Stall protection system engaged
Chealander said two stall-protection systems, known as the stick shaker and the stick pusher, had activated on the aircraft. It is not yet clear if the plane stalled, he said.
The systems activate when the airflow over the wings is not enough to keep lift and are meant to warn the pilot of an impending aerodynamic stall, he said.
If the pilot doesn't take action when the yoke starts to shake, the stick pusher activates and forces the nose of the aircraft down to change altitude in an attempt to recover from the impending stall, he said.
The aircraft went also through a "severe pitch and roll," he said.
"It was just a sudden catastrophic event that took place and 30 seconds later they ended up on the ground," he said, adding that there is no indication that the crew spoke with the passengers just before the crash.
Flight 3407 went down in light snow and mist — ideal icing conditions — about nine kilometres short of the airport.
Canadian among victims
The crash site was engulfed in a fireball that burned for hours, making it too hot to begin removing the bodies until nightfall Friday.

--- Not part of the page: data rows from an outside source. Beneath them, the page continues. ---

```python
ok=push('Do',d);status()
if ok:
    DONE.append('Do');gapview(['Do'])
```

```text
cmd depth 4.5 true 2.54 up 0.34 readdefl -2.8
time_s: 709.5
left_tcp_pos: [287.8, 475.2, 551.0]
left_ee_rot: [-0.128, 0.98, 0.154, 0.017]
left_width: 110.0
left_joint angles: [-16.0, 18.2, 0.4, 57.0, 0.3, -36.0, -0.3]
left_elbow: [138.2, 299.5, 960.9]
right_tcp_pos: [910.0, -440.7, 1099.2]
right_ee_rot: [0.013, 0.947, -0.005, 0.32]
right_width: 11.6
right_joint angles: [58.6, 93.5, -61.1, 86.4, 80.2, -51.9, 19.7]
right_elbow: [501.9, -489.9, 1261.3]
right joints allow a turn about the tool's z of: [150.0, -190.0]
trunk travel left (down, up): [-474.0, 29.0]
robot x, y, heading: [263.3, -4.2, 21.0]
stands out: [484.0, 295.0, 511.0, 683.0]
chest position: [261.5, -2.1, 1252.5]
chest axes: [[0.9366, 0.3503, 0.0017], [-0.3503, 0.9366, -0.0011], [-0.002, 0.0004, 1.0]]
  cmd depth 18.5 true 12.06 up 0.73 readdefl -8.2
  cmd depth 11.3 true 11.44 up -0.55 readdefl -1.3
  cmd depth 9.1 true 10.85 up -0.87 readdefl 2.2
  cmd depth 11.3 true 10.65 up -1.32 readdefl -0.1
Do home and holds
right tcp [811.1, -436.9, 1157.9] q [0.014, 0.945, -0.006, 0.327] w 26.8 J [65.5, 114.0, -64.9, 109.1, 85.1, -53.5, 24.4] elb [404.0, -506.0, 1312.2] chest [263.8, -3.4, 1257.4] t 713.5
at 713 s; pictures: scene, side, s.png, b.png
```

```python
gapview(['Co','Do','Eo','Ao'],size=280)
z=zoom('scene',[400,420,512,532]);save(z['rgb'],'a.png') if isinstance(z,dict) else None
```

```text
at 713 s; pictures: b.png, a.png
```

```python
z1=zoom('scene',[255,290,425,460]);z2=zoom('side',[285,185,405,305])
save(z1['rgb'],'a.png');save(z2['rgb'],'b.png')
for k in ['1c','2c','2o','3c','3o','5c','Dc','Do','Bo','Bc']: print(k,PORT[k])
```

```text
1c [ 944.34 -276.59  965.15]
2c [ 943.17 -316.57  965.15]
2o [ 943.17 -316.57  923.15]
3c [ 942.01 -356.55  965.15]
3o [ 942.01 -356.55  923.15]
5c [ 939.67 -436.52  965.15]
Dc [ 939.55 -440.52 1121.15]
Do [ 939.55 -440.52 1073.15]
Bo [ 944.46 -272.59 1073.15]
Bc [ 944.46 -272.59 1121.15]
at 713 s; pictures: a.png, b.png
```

Recovery teams first had to spend hours using heaters to melt the ice that had formed over the crash site after firefighters had worked tirelessly to put out the massive blaze on the scene, Chealander said.
Don McDonald, a Canadian returning home to Fort Erie, Ont., from a business trip, was among the passengers.
Other victims included human rights researcher Alison Des Forges, who documented the 1994 genocide in Rwanda; Beverly Eckert, whose husband was killed in the attacks on the World Trade Center on Sept. 11, 2001; and two members of jazz musician Chuck Mangione's band, Gerry Niewood and Coleman Mellett.